A semiáridez não é uma característica apenas de parte do Nordeste brasileiro, pois se estima que de modo geral, as terras secas, com diversos graus de aridez, representam cerca de 40% da área terrestre, uma porcentagem considerável para se avaliar aspectos de desenvolvimento. Vale destacar que 42% da população mundial vivem nessas áreas, acumulando experiências de vida vinculadas com as dinâmicas climáticas, próprias das regioes secas, onde além disso, produzem a nivel mundial cerca de 22% dos alimentos.
Tanto no Brasil como no mundo, a concepção de realidade que tem influenciado o imaginário técnico, econômico e social destas regiões secas, se construiu e se institucionalizou a imagem de regiões problemáticas, cheias de adversidades, desmerecendo assim, as potencialidades dessas áreas.
Segundo o pesquisador, Aldrin M.Perez-Marin, que atua na área da Agroecologia e da Desertificação, “existem poucas experiências no mundo onde se tenha estabelecido, no caso dos Semiáridos, uma relação entre Estado e sociedade, que tenham dado as pessoas autonomia, espaço de decisão e organização (vez, voz e voto) para a formulação, implementação e controle de políticas públicas”.
No nosso país, onde essa área representa 11% do território nacional, a resposta dos governos predominantes foi a implementação de políticas de “desenvolvimento”, dirigidas quase exclusivamente ao “combate a seca” e os seus efeitos.” Mas, tais percepções de “desenvolvimento” foram questionadas pelos agricultores e suas organizações, dado a sua insustentabilidade economica , ambiental e social. Articulados na rede denominda Articulaçao do Semiárido Brasileiro (ASA Brasil), eles apresentaram – durante a 3ª Conferência das Partes da Convenção de Combate à Desertificação e Mitigação dos efeitos da Seca das Nações Unidas (UNCCD) – a Declaração do Semiárido Brasileiro (SAB) em torno do conceito de “convivência com a semiáridez”, enfatizando a conservação e o uso sustentável dos recursos naturais e hidrícos, e a quebra do monopolia de acesso a água, a terra, a comunicação, e aos meios de produção.

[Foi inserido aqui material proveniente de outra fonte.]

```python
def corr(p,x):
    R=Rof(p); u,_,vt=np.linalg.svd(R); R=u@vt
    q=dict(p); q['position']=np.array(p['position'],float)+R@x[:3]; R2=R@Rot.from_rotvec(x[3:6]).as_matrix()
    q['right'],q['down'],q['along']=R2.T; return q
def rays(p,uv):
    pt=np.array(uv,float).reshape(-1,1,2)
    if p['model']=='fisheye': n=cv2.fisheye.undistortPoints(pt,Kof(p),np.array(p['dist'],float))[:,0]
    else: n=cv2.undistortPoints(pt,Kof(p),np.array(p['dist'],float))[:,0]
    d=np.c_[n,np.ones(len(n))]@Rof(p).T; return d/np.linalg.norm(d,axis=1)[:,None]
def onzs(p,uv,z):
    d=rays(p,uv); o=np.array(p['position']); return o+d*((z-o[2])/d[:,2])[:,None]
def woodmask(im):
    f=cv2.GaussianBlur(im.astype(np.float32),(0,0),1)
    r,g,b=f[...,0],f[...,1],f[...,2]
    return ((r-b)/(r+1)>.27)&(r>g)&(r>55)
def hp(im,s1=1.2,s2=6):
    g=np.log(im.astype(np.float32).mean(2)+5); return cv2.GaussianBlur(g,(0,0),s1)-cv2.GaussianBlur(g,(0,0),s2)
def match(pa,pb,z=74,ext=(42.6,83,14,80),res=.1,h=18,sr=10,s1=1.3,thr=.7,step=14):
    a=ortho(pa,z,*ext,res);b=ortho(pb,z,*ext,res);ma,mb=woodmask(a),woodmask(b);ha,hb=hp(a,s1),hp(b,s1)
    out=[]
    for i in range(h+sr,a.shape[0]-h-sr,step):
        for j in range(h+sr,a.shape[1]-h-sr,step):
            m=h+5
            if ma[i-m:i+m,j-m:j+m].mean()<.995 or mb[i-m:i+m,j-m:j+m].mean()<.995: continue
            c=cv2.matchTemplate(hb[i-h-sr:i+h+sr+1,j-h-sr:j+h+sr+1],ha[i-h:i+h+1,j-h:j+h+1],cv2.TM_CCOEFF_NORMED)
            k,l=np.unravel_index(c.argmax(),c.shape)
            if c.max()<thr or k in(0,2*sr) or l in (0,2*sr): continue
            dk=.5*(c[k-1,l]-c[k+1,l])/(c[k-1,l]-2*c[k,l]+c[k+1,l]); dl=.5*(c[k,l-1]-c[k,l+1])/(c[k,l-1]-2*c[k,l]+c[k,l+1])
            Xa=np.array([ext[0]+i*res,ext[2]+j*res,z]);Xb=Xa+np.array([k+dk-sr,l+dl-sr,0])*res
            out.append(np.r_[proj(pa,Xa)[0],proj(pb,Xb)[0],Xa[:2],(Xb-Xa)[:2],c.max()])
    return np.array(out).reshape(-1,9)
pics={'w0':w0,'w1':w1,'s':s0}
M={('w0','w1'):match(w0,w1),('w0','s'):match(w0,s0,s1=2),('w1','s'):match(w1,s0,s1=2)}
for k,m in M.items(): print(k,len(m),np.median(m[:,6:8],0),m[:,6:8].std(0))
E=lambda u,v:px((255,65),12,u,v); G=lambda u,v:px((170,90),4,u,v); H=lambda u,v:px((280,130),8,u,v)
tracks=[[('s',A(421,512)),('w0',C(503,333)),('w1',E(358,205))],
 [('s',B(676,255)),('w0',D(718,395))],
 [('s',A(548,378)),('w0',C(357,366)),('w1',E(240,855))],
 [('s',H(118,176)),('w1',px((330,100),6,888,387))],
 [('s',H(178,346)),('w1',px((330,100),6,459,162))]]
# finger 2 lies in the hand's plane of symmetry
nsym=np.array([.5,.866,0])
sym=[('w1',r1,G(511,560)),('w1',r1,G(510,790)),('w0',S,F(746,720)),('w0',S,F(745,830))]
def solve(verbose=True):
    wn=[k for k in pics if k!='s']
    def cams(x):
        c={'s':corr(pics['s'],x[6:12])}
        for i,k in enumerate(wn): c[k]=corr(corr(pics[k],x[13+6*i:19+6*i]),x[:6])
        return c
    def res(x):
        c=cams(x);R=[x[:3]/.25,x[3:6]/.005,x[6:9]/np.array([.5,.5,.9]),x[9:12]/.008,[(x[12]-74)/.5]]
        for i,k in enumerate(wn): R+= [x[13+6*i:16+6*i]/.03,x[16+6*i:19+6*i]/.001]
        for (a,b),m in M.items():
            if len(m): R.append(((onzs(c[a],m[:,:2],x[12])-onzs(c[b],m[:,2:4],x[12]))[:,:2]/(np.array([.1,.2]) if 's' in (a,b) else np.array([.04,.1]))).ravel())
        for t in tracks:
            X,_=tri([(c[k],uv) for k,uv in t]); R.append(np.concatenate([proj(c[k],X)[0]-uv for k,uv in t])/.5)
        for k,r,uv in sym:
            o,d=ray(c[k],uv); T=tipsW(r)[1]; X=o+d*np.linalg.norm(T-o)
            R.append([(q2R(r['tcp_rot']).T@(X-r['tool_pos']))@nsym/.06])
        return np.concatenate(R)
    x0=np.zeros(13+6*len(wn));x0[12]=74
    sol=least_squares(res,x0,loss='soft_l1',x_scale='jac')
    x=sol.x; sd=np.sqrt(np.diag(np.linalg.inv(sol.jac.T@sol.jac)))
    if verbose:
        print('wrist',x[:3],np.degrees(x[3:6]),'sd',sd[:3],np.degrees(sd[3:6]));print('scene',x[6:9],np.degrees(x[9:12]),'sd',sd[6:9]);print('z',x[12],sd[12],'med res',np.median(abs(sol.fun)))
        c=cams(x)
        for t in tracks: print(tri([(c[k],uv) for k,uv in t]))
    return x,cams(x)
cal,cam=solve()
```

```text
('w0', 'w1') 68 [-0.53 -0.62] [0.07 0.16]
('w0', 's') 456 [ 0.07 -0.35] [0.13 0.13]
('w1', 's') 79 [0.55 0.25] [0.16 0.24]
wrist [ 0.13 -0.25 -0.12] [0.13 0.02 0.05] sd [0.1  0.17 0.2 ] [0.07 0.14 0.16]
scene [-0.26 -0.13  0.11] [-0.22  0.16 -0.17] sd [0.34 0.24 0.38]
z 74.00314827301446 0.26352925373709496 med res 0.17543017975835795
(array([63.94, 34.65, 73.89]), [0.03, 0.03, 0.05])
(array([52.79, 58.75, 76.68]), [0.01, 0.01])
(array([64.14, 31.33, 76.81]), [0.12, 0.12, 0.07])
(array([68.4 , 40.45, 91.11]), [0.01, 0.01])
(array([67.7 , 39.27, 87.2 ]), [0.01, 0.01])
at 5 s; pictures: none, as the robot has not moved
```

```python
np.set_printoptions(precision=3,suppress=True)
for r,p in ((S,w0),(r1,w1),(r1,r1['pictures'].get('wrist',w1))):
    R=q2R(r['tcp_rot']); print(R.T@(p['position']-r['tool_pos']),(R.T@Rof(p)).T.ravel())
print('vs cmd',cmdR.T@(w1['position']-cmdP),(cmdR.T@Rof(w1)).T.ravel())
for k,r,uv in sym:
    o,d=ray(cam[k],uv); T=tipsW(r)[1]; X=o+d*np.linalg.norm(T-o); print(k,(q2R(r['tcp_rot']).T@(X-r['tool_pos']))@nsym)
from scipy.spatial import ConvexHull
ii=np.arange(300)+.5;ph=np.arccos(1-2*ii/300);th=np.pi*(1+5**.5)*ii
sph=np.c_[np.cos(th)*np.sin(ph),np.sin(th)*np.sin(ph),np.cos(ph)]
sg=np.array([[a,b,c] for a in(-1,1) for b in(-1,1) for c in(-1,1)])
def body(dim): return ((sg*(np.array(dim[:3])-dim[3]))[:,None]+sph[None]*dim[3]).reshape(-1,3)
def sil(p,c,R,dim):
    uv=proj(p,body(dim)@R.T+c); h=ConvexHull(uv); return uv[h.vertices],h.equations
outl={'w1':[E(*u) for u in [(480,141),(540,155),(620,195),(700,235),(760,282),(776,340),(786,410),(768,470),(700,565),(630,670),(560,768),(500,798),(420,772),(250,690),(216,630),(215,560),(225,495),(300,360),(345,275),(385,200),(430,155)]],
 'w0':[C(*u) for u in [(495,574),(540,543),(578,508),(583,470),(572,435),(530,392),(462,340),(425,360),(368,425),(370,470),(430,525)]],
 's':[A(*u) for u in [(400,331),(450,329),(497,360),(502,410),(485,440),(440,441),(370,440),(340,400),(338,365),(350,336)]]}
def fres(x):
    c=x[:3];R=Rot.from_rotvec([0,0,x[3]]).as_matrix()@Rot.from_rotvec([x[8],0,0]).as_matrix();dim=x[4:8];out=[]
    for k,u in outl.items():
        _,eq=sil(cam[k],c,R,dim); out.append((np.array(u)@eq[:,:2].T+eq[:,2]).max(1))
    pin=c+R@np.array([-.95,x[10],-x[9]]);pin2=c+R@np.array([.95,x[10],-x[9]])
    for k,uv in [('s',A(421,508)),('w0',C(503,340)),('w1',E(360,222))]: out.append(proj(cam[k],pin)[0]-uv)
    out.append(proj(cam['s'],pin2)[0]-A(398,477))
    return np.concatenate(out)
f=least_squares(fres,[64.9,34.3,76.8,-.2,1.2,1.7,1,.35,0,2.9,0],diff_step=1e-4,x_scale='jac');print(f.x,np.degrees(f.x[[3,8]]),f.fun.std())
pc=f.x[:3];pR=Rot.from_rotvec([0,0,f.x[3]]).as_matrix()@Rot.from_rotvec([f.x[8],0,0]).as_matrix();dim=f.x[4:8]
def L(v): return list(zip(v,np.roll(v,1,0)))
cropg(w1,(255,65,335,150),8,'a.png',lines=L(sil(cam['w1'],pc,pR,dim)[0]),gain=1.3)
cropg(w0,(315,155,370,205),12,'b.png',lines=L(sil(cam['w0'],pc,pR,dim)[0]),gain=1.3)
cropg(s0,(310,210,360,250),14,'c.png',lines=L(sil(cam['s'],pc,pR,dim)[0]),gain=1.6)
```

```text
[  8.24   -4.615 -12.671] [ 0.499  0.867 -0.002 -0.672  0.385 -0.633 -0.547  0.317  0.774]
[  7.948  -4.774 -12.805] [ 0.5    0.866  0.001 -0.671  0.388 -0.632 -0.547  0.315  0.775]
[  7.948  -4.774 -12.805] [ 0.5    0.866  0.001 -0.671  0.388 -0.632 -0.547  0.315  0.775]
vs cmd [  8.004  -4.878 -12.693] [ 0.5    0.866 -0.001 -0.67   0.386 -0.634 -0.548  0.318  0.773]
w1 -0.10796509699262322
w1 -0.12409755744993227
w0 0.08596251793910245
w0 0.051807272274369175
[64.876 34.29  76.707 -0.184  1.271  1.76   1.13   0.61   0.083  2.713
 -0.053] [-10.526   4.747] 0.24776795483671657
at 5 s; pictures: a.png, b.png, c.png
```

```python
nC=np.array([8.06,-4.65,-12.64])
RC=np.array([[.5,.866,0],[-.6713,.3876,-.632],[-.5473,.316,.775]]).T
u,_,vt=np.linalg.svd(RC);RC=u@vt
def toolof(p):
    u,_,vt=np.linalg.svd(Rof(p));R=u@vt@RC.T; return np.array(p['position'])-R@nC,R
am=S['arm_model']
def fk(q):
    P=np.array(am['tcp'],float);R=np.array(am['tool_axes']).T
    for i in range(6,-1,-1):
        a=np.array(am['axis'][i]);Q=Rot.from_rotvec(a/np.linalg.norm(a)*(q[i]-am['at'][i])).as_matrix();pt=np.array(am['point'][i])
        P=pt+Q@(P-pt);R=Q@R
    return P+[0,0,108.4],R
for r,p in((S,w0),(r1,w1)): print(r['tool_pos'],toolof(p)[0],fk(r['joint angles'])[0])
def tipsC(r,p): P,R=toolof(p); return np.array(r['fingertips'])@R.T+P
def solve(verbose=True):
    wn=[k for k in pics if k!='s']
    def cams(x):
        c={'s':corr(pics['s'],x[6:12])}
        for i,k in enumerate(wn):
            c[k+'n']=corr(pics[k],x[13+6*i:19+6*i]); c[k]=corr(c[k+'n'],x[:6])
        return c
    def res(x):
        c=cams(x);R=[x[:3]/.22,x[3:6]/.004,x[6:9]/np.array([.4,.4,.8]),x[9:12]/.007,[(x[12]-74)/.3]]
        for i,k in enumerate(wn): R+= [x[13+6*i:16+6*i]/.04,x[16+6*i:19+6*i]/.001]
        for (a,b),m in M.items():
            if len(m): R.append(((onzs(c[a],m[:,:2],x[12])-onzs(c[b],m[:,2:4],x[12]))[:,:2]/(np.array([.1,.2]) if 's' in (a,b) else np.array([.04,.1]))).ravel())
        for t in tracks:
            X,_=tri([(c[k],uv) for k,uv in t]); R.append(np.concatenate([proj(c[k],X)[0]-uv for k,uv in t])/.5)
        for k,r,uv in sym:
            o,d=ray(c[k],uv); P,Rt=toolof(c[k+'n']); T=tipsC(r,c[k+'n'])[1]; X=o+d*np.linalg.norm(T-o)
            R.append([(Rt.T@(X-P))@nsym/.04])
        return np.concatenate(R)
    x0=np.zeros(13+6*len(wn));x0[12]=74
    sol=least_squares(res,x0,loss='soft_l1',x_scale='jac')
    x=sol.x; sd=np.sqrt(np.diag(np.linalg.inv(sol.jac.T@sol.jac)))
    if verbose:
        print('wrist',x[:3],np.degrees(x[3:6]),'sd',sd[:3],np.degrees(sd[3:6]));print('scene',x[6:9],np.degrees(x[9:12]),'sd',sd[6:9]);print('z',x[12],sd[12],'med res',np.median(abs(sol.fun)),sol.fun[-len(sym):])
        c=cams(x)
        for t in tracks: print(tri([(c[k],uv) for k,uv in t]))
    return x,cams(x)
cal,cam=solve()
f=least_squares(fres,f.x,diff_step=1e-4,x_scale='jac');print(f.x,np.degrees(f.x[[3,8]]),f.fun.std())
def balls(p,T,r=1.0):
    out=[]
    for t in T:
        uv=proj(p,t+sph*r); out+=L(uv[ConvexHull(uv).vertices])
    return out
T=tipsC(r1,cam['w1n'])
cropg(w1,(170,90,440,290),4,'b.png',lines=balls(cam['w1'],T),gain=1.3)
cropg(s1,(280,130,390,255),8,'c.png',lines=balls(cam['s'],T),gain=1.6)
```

Nacismento da revolucao silenciosa
A chegada do governo de Luiz Inacio Lula da Silva em 2002 abriu a participação de novos atores sociais e políticos e a definição de uma política sob o princípio de “convivência com a semiáridez”. Em linha com este novo paradigma – da convivência com a semiaridez – , foi realizada uma pesquisa participativa entre 2012-2016, em articulação com uma instituicao pública de Ciência, Tecnologia e Inovação – Instituto Nacional do Semiárido (INSA) – e a entidade representativa da Sociedade ASA-Brasil.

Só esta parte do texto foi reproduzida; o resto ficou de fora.